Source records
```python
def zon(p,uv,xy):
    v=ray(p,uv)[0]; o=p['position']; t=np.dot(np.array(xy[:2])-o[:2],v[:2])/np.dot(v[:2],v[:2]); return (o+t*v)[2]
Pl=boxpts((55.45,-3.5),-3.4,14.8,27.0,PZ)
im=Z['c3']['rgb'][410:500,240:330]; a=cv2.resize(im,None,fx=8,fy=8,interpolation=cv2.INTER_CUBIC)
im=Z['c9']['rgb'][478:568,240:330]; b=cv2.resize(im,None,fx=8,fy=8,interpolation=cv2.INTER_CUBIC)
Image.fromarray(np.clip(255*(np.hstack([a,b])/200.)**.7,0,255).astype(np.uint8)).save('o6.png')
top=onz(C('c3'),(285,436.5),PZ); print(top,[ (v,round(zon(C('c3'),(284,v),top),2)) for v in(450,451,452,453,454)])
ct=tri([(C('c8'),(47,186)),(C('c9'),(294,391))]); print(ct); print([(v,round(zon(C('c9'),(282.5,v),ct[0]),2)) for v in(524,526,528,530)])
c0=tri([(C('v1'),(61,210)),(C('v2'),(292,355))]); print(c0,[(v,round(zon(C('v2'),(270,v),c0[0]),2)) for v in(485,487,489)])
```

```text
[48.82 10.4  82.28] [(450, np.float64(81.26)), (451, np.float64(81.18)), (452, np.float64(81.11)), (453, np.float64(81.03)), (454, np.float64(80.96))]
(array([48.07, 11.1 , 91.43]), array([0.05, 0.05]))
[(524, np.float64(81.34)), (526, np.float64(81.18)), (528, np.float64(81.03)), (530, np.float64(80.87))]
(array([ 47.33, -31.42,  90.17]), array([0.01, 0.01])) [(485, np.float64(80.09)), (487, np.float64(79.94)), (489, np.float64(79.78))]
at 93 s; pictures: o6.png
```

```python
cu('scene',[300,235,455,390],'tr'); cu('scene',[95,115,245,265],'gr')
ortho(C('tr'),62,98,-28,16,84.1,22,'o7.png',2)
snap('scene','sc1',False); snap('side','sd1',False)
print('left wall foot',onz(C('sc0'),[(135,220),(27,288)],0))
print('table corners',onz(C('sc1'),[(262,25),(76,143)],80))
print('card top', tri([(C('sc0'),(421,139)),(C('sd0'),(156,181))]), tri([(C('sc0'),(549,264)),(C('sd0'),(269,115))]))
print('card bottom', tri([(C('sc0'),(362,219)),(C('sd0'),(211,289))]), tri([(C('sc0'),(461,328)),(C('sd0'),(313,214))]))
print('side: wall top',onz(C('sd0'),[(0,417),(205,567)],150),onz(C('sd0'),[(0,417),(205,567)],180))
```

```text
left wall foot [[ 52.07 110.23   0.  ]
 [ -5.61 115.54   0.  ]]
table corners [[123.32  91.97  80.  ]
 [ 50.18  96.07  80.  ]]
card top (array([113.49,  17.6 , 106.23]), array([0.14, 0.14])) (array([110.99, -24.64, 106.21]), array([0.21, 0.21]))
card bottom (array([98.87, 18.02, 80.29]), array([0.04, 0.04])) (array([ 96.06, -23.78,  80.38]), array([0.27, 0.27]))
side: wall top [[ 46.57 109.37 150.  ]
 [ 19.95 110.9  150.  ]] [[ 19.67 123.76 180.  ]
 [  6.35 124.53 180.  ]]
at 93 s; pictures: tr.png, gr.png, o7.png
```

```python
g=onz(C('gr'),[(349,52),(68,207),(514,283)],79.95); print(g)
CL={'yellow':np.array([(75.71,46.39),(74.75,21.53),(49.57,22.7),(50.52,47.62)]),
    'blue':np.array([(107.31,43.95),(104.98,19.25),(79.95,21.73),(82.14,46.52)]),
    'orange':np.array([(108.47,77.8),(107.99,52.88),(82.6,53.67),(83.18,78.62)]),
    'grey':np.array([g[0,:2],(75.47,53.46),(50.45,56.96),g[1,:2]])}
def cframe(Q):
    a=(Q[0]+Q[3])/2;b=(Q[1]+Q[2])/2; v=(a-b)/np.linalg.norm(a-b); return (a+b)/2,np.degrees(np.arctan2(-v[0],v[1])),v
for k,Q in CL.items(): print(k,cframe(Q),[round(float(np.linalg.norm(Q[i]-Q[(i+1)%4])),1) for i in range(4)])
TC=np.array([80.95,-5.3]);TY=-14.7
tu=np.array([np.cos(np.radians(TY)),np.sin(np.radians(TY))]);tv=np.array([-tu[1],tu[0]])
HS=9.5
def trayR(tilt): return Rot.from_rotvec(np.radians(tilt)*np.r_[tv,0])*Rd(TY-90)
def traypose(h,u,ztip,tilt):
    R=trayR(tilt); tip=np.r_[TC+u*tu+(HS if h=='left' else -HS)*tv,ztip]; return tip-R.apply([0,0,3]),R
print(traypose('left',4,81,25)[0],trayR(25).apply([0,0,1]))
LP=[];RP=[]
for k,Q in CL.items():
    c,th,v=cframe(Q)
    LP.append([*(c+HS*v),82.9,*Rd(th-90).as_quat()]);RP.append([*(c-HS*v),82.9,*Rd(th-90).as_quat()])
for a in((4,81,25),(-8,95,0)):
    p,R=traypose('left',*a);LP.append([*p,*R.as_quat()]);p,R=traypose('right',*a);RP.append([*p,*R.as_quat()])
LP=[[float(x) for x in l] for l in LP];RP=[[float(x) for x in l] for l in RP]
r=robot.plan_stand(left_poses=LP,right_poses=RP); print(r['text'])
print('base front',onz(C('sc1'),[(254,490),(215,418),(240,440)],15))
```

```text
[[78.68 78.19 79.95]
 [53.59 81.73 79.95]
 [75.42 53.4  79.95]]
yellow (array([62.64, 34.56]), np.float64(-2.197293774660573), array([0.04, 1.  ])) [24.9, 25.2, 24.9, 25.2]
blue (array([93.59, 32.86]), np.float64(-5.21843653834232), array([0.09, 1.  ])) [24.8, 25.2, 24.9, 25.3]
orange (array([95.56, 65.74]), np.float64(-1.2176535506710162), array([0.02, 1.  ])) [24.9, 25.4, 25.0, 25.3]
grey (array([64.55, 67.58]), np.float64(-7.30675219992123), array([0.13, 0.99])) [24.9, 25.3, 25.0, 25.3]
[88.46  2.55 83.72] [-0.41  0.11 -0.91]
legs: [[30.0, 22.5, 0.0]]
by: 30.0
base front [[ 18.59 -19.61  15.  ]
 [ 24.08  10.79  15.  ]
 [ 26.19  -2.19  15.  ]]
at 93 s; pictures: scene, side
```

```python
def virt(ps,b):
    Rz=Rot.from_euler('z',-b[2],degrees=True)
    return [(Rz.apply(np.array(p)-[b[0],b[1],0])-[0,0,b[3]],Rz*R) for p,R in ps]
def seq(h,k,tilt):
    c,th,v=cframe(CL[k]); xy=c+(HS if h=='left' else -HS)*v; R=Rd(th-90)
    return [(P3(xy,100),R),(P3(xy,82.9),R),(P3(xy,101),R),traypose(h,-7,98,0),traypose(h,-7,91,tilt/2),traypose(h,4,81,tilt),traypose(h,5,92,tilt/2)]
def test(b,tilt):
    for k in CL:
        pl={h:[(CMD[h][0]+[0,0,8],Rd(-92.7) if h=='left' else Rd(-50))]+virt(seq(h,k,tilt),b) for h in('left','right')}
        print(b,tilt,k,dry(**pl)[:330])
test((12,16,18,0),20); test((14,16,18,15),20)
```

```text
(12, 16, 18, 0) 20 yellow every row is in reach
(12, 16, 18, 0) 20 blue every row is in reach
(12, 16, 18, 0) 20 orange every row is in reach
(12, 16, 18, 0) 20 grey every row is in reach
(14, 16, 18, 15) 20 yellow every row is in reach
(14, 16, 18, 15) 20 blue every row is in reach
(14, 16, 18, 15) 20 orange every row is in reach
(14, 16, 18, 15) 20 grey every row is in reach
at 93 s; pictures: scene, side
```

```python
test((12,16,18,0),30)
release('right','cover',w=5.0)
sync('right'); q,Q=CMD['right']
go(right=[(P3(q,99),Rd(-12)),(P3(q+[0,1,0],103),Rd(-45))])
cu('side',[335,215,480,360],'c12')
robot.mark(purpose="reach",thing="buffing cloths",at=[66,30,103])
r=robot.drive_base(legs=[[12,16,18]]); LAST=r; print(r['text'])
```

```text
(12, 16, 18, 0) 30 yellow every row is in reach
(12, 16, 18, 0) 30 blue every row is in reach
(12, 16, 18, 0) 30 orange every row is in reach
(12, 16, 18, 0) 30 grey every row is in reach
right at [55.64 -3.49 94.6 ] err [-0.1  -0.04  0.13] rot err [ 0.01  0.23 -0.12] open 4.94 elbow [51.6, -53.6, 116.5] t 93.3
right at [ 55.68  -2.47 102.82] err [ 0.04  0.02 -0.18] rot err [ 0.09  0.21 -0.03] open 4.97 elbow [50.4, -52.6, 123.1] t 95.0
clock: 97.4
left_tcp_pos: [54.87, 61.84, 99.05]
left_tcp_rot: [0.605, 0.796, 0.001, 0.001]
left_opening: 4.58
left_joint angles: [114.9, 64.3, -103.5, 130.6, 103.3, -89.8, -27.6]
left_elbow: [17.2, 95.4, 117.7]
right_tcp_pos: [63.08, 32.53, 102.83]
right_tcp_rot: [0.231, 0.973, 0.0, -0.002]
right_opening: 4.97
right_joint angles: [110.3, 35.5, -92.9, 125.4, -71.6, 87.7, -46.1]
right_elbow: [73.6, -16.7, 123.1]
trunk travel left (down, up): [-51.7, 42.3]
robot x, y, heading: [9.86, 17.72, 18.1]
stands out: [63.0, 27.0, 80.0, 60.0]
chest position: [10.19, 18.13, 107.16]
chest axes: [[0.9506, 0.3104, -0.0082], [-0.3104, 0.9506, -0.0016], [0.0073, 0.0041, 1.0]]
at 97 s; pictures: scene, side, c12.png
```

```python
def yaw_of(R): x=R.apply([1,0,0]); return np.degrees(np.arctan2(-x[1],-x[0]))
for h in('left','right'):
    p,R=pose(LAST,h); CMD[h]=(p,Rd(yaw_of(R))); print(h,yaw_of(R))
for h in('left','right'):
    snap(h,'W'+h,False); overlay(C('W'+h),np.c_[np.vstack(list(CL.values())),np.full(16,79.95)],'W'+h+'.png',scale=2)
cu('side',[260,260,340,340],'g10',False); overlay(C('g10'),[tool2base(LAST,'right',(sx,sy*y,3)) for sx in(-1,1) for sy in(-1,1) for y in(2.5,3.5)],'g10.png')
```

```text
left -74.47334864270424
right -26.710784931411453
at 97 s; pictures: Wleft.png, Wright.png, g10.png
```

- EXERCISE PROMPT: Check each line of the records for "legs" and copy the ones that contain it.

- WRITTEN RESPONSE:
legs: [[30.0, 22.5, 0.0]]
r=robot.drive_base(legs=[[12,16,18]]); LAST=r; print(r['text'])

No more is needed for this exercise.